As we saw in Activity 10.2.5, the wind chill \(w(v,T)\text{,}\) in degrees Fahrenheit, is a function of the wind speed, in miles per hour, and the air temperature, in degrees Fahrenheit. Some values of the wind chill are recorded in Table \(\PageIndex{1}\).
Table \(\PageIndex{1}\). Wind chill as a function of wind speed and temperature.
| \(v \backslash T\) | -30 | -25 | -20 | -15 | -10 | -5 | 0 | 5 | 10 | 15 | 20 |
|---|---|---|---|---|---|---|---|---|---|---|---|
| 5 | -46 | -40 | -34 | -28 | -22 | -16 | -11 | -5 | 1 | 7 | 13 |
| 10 | -53 | -47 | -41 | -35 | -28 | -22 | -16 | -10 | -4 | 3 | 9 |
| 15 | -58 | -51 | -45 | -39 | -32 | -26 | -19 | -13 | -7 | 0 | 6 |
| 20 | -61 | -55 | -48 | -42 | -35 | -29 | -22 | -15 | -9 | -2 | 4 |
| 25 | -64 | -58 | -51 | -44 | -37 | -31 | -24 | -17 | -11 | -4 | 3 |
| 30 | -67 | -60 | -53 | -46 | -39 | -33 | -26 | -19 | -12 | -5 | 1 |
| 35 | -69 | -62 | -55 | -48 | -41 | -34 | -27 | -21 | -14 | -7 | 0 |
| 40 | -71 | -64 | -57 | -50 | -43 | -36 | -29 | -22 | -15 | -8 | -1 |
- Estimate the partial derivatives \(w_{T}(20,-15)\text{,}\) \(w_{T}(20,-10)\text{,}\) and \(w_T(20,-5)\text{.}\) Use these results to estimate the second-order partial \(w_{TT}(20, -10)\text{.}\)

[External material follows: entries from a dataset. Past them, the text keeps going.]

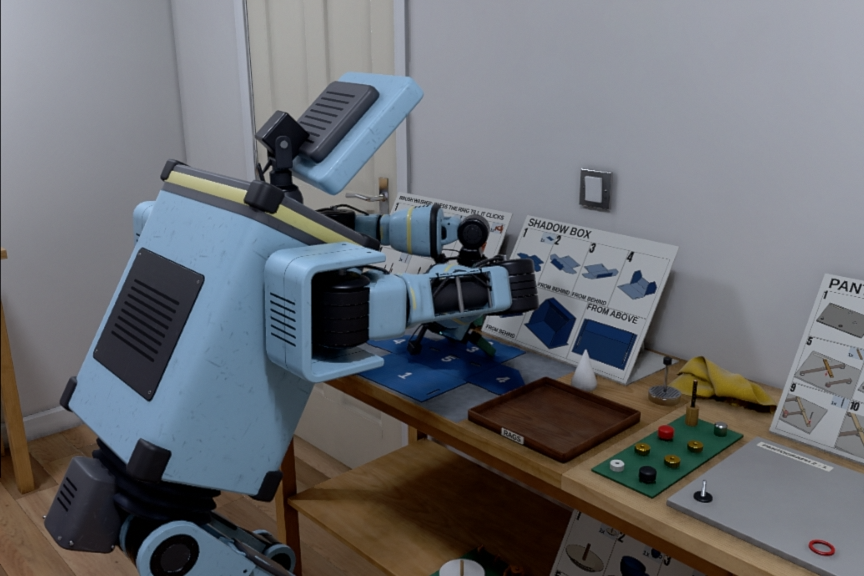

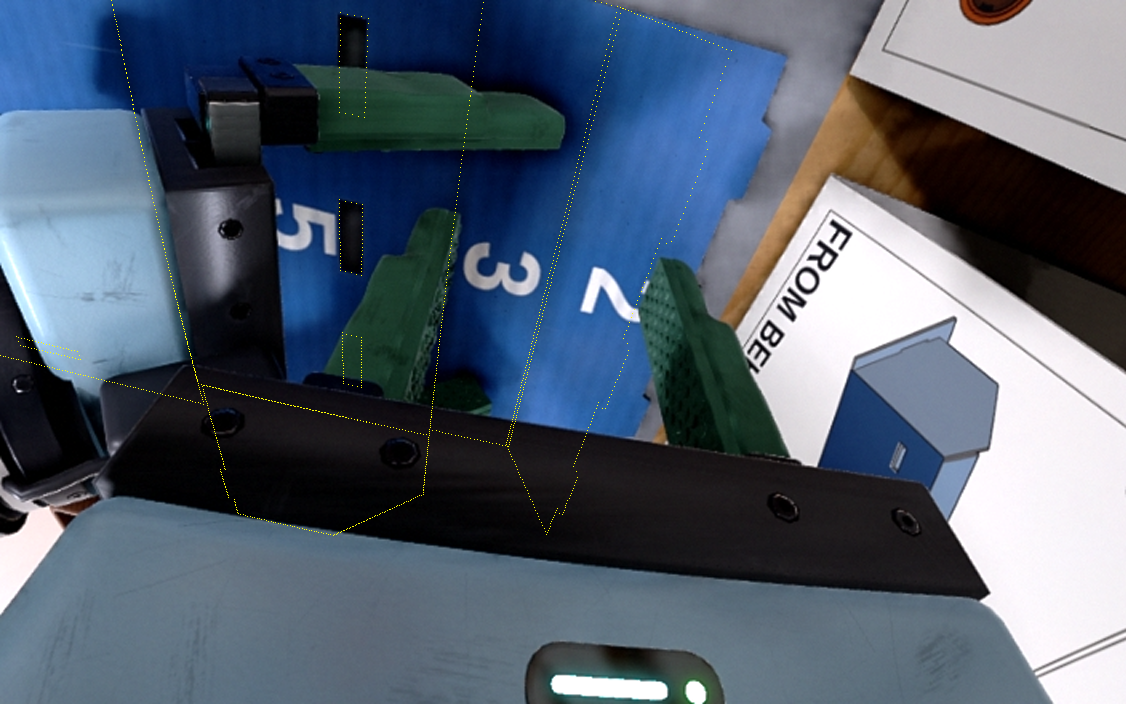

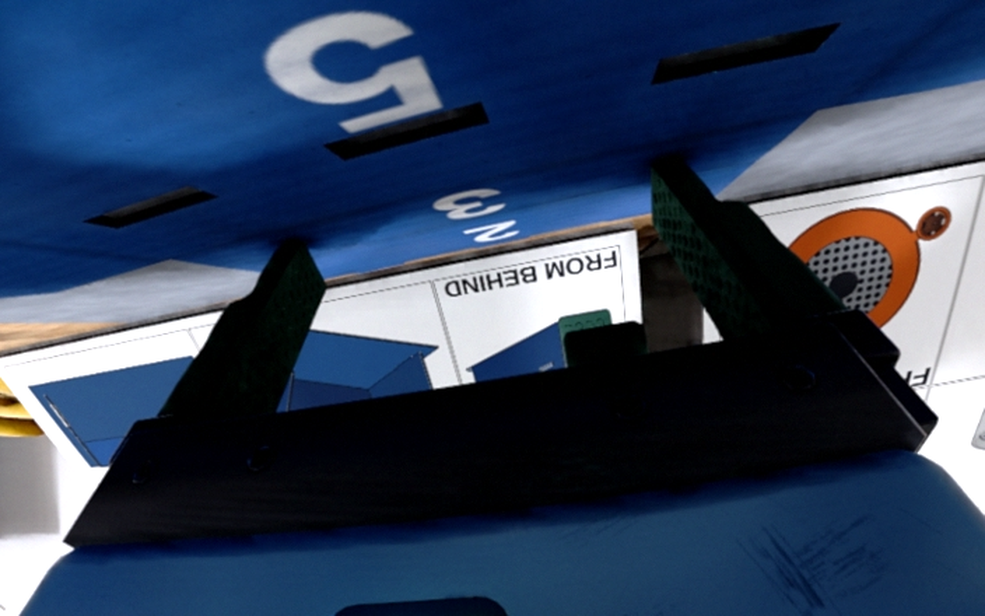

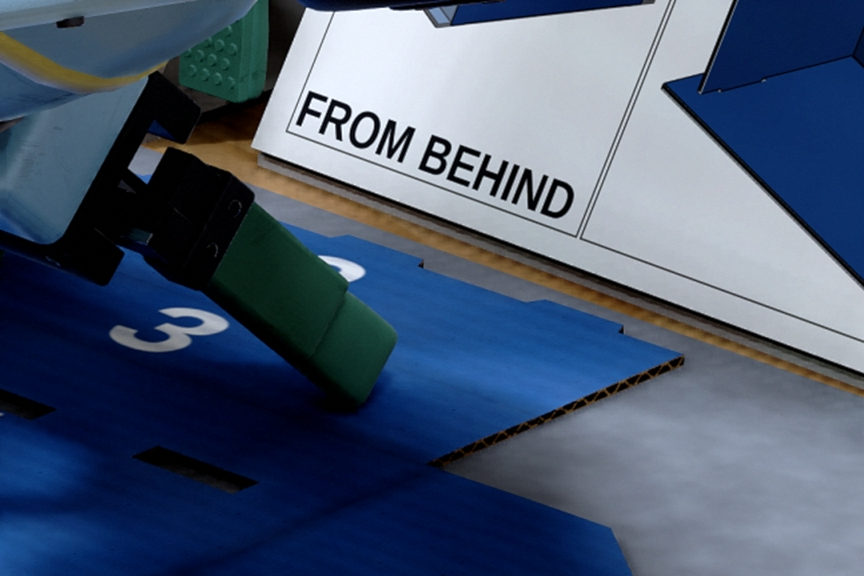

- In a similar way, estimate the second-order partial \(w_{vv}(20,-10)\text{.}\)
- Estimate the partial derivatives \(w_T(20,-10)\text{,}\) \(w_T(25,-10)\text{,}\) and \(w_T(15,-10)\text{,}\) and use your results to estimate the partial \(w_{Tv}(20,-10)\text{.}\)
- In a similar way, estimate the partial derivative \(w_{vT}(20,-10)\text{.}\)
- Write several sentences that explain what the values \(w_{TT}(20, -10)\text{,}\) \(w_{vv}(20,-10)\text{,}\) and \(w_{Tv}(20,-10)\) indicate regarding the behavior of \(w(v,T)\text{.}\)
As we have found in Activities \(\PageIndex{3}\) and Activity \(\PageIndex{4}\), we may think of \(f_{xy}\) as measuring the “twist” of the graph as we increase \(y\) along a particular trace where \(x\) is held constant. In the same way, \(f_{yx}\) measures how the graph twists as we increase \(x\text{.}\) If we remember that Clairaut's theorem tells us that \(f_{xy} = f_{yx}\text{,}\) we see that the amount of twisting is the same in both directions. This twisting is perhaps more easily seen in Figure \(\PageIndex{7}\), which shows the graph of \(f(x,y) = -xy\text{,}\) for which \(f_{xy} = -1\text{.}\)
Summary
- There are four second-order partial derivatives of a function \(f\) of two independent variables \(x\) and \(y\text{:}\)
\[ f_{xx} = (f_x)_x, f_{xy} = (f_x)_y, f_{yx} = (f_y)_x,\ \mbox{and} \ f_{yy} = (f_y)_y. \nonumber \]
- The unmixed second-order partial derivatives, \(f_{xx}\) and \(f_{yy}\text{,}\) tell us about the concavity of the traces. The mixed second-order partial derivatives, \(f_{xy}\) and \(f_{yx}\text{,}\) tell us how the graph of \(f\) twists.